Tuesday, November 27, 2007

Candymama

I am probably going straight to Hell for sharing this story. I've honestly debated whether or not it is even appropriate to repeat. On one shoulder is the nice little white angel Robby (you know, the one that still has the golden halo of blond hair all hanging down into his face). On the other is the little red devil Robby. He's the one with the propensity to don a leather bondage mask at Halloween and raise a little. I'll let you guess which voice won out. Damn that Devil! Damn him!

So last night at tutoring my learner was having a great night. Her skills have really improved in the six months we've been working together. We were talking about our lesson content - a story about a class having a potluck party - and we got off on the sidetrack of Thanksgiving. She told me about her sister - who is big, apparently - and how she has what sounds like a really horrible compulsive over-eating problem. Innocently, my learner referenced her niece, who is the daughter of this sister, by calling her "Candymama."

I couldn't let it go.

"Candymama?" I asked.

"Yes," she said.

"Is that really her name? Candymama?"

The grin in her bright eyes told me she wasn't lying.

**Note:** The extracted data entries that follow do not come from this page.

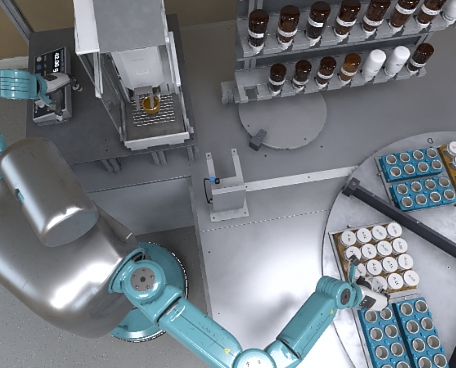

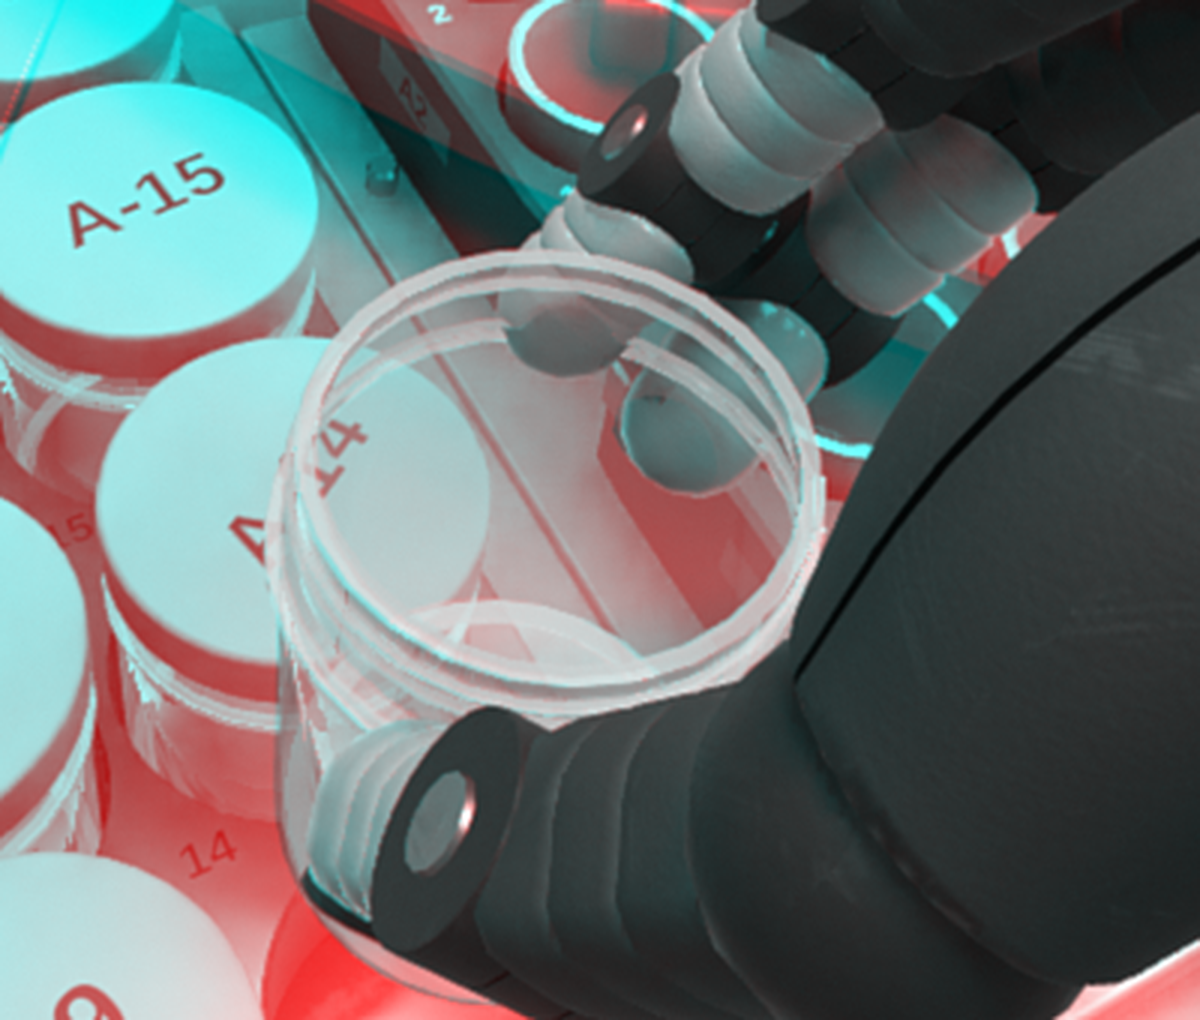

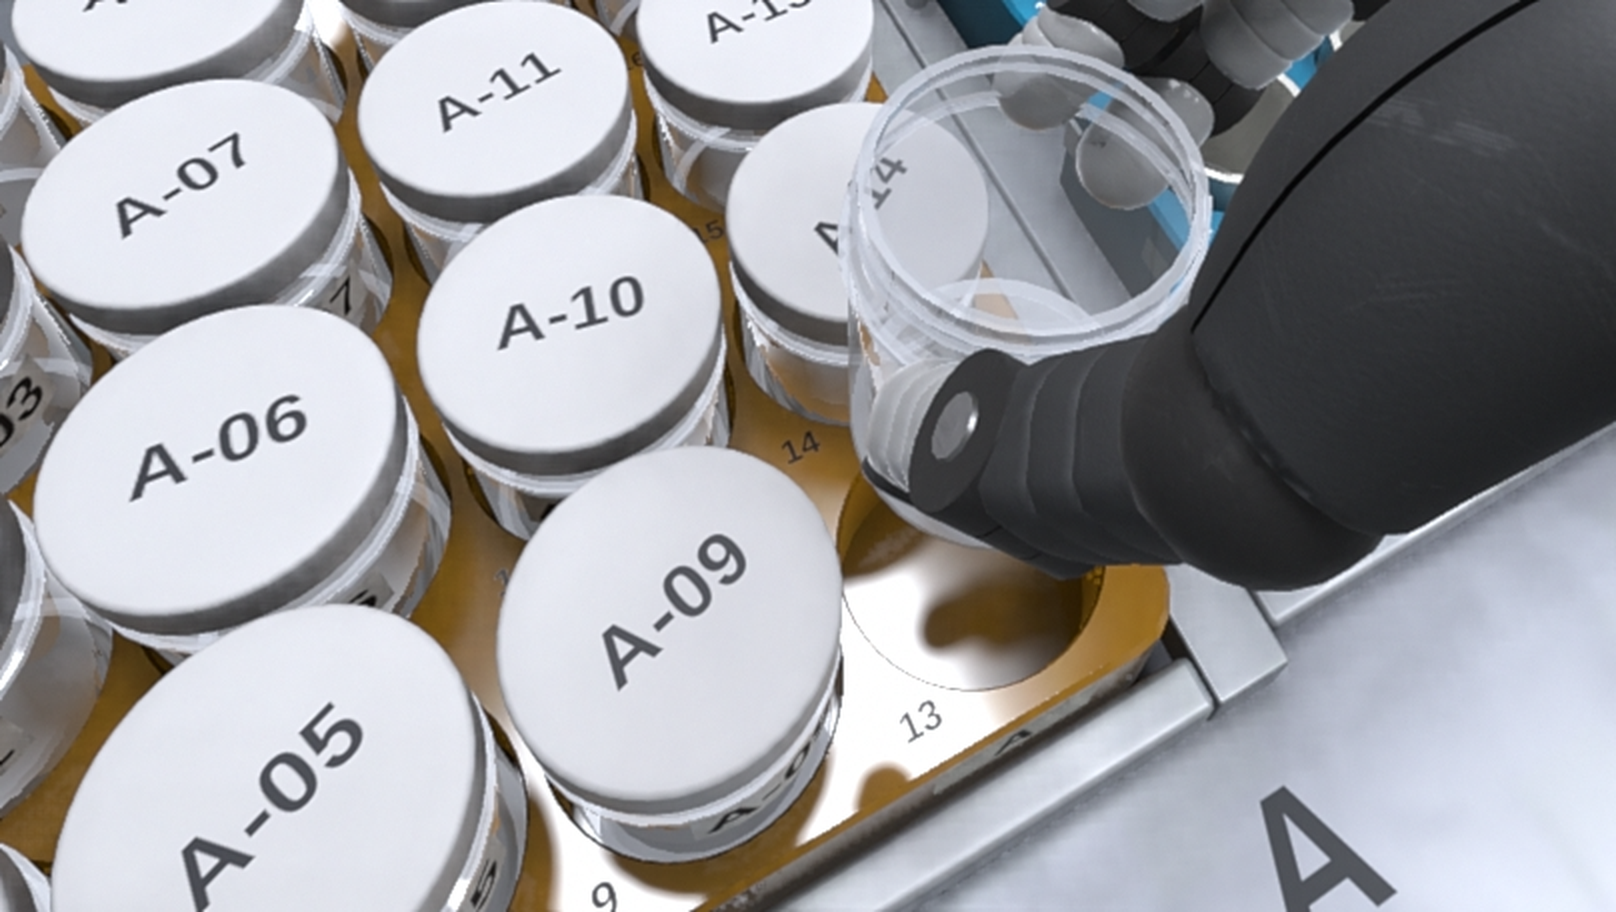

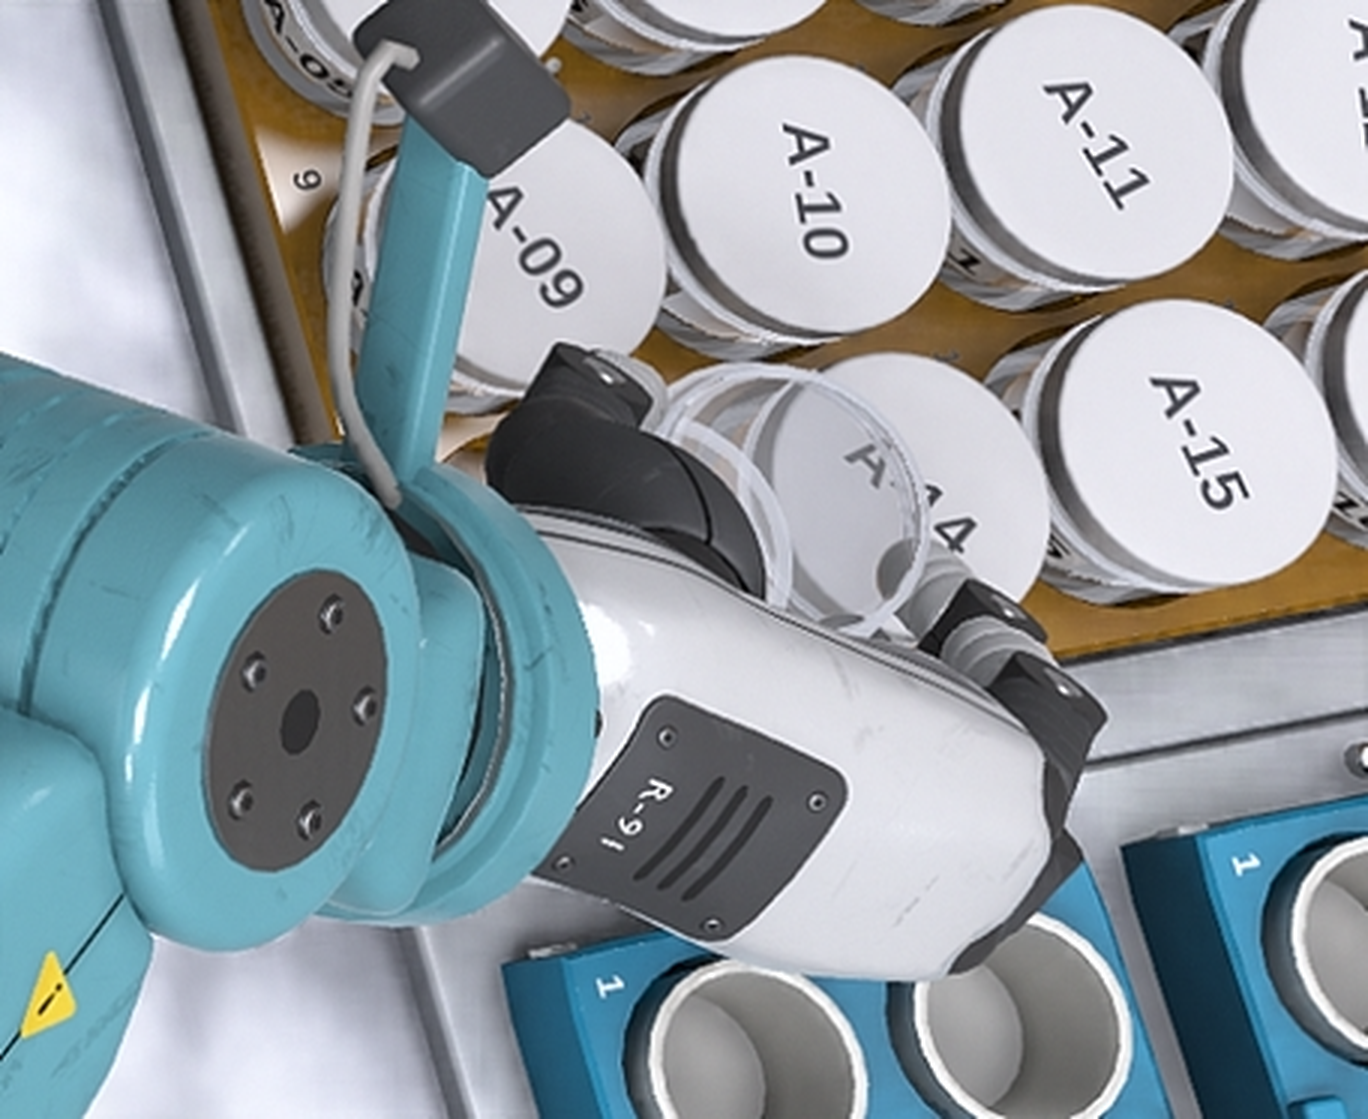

"What kind of name is Candymama? Is her first name Candy and her middle name Mama?" I probed.

"No, her middle name Latriece. Candymama Latriece."

I am sure she's a lovely child. But seriously, I am not sure I could call her by her name without laughing.

Could you?

4 comments:

Casey said...

Is her little brother named Babydaddy?

meandering way said...

I swear on all that is holy, there is a Latino child in Panama City, Florida named Playboyjay. No kidding. All one word, followed by a surname. I even tried to pronounce it in Spanish to make sense of it to no avail. I am a teacher in rural Gadsden County, so I have seen just about everything young mamas have come up with in the last decade. This one left me flummoxed!

Jo said...

I have two sides to my family - one is the very WASP very U side, the other is, dear lord how did that happen. You can tell them apart by the names they give their children - on the WASP side we have children called Lucy, Paige and Cooper. On the other, Trenzo, Dianja, and names I don't even know how to pronounce, much less spell.

Marit said...

When I was living in South Carolina I came across a name that wiped the straight face right off. Queenie Bobo. I didn't know what was more sad, the last name Bobo or that it was prefaced with Queenie.

Around that same time I found out that Fifi was not a nickname for a classmate, but her actual given name.